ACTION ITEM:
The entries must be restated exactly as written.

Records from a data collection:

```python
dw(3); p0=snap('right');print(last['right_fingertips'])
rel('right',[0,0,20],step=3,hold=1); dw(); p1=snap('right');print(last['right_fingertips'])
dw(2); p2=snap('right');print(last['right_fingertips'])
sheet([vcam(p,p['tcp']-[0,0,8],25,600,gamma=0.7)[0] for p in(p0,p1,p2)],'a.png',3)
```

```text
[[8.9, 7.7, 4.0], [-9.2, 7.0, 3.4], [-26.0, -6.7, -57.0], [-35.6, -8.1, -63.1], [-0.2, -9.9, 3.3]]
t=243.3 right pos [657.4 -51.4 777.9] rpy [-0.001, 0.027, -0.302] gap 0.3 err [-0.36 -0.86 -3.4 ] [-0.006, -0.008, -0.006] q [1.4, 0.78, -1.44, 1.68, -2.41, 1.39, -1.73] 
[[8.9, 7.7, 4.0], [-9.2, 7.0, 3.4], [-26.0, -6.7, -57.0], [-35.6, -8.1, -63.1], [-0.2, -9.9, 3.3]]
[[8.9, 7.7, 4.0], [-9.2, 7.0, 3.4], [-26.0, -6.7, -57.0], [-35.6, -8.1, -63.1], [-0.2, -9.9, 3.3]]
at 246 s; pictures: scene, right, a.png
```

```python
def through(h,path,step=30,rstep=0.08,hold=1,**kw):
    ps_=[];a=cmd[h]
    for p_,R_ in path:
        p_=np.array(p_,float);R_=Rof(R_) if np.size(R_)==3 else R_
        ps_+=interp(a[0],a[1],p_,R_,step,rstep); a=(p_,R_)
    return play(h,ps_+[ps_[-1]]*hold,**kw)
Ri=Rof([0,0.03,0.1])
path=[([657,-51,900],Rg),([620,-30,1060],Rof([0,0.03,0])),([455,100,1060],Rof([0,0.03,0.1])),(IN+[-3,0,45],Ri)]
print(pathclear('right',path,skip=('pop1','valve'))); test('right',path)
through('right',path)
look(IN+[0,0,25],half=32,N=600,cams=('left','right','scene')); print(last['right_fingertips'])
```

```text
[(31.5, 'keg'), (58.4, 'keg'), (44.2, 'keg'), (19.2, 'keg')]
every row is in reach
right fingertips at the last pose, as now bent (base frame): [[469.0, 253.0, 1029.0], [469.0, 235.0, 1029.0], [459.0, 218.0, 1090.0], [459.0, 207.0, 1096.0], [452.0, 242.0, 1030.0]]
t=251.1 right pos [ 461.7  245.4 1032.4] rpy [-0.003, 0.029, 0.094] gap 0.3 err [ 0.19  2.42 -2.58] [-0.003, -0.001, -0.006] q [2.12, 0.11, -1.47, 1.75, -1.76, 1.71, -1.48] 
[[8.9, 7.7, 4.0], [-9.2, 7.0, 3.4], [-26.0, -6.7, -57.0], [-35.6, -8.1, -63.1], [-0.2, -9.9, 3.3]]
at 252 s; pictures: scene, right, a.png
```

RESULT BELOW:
```python
dw(3); p0=snap('right');print(last['right_fingertips'])
rel('right',[0,0,20],step=3,hold=1); dw(); p1=snap('right');print(last['right_fingertips'])
dw(2); p2=snap('right');print(last['right_fingertips'])
sheet([vcam(p,p['tcp']-[0,0,8],25,600,gamma=0.7)[0] for p in(p0,p1,p2)],'a.png',3)
```

```text
[[8.9, 7.7, 4.0], [-9.2, 7.0, 3.4], [-26.0, -6.7, -57.0], [-35.6, -8.1, -63.1], [-0.2, -9.9, 3.3]]
t=243.3 right pos [657.4 -51.4 777.9] rpy [-0.001, 0.027, -0.302] gap 0.3 err [-0.36 -0.86 -3.4 ] [-0.006, -0.008, -0.006] q [1.4, 0.78, -1.44, 1.68, -2.41, 1.39, -1.73] 
[[8.9, 7.7, 4.0], [-9.2, 7.0, 3.4], [-26.0, -6.7, -57.0], [-35.6, -8.1, -63.1], [-0.2, -9.9, 3.3]]
[[8.9, 7.7, 4.0], [-9.2, 7.0, 3.4], [-26.0, -6.7, -57.0], [-35.6, -8.1, -63.1], [-0.2, -9.9, 3.3]]
at 246 s; pictures: scene, right, a.png
```

```python
def through(h,path,step=30,rstep=0.08,hold=1,**kw):
    ps_=[];a=cmd[h]
    for p_,R_ in path:
        p_=np.array(p_,float);R_=Rof(R_) if np.size(R_)==3 else R_
        ps_+=interp(a[0],a[1],p_,R_,step,rstep); a=(p_,R_)
    return play(h,ps_+[ps_[-1]]*hold,**kw)
Ri=Rof([0,0.03,0.1])
path=[([657,-51,900],Rg),([620,-30,1060],Rof([0,0.03,0])),([455,100,1060],Rof([0,0.03,0.1])),(IN+[-3,0,45],Ri)]
print(pathclear('right',path,skip=('pop1','valve'))); test('right',path)
through('right',path)
look(IN+[0,0,25],half=32,N=600,cams=('left','right','scene')); print(last['right_fingertips'])
```

```text
[(31.5, 'keg'), (58.4, 'keg'), (44.2, 'keg'), (19.2, 'keg')]
every row is in reach
right fingertips at the last pose, as now bent (base frame): [[469.0, 253.0, 1029.0], [469.0, 235.0, 1029.0], [459.0, 218.0, 1090.0], [459.0, 207.0, 1096.0], [452.0, 242.0, 1030.0]]
t=251.1 right pos [ 461.7  245.4 1032.4] rpy [-0.003, 0.029, 0.094] gap 0.3 err [ 0.19  2.42 -2.58] [-0.003, -0.001, -0.006] q [2.12, 0.11, -1.47, 1.75, -1.76, 1.71, -1.48] 
[[8.9, 7.7, 4.0], [-9.2, 7.0, 3.4], [-26.0, -6.7, -57.0], [-35.6, -8.1, -63.1], [-0.2, -9.9, 3.3]]
at 252 s; pictures: scene, right, a.png
```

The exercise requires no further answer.